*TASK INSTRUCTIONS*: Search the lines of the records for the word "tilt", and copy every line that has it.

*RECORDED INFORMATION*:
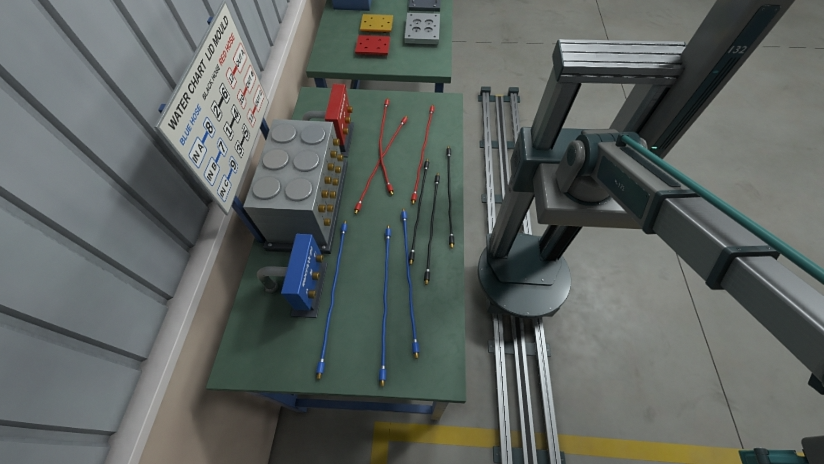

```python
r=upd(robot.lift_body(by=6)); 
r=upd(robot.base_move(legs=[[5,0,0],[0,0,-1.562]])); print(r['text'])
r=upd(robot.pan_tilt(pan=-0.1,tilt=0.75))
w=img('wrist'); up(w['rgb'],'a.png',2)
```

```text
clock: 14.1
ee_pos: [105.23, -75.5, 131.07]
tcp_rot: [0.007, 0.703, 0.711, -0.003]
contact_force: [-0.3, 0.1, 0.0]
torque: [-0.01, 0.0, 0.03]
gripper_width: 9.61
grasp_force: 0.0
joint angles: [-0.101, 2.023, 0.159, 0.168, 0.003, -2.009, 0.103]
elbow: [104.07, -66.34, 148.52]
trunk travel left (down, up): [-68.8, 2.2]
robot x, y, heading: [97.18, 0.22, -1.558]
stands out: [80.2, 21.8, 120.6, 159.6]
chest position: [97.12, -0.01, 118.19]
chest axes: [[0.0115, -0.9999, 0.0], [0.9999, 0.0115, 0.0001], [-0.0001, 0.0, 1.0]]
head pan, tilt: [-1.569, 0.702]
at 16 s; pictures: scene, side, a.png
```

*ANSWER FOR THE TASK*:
r=upd(robot.pan_tilt(pan=-0.1,tilt=0.75))
head pan, tilt: [-1.569, 0.702]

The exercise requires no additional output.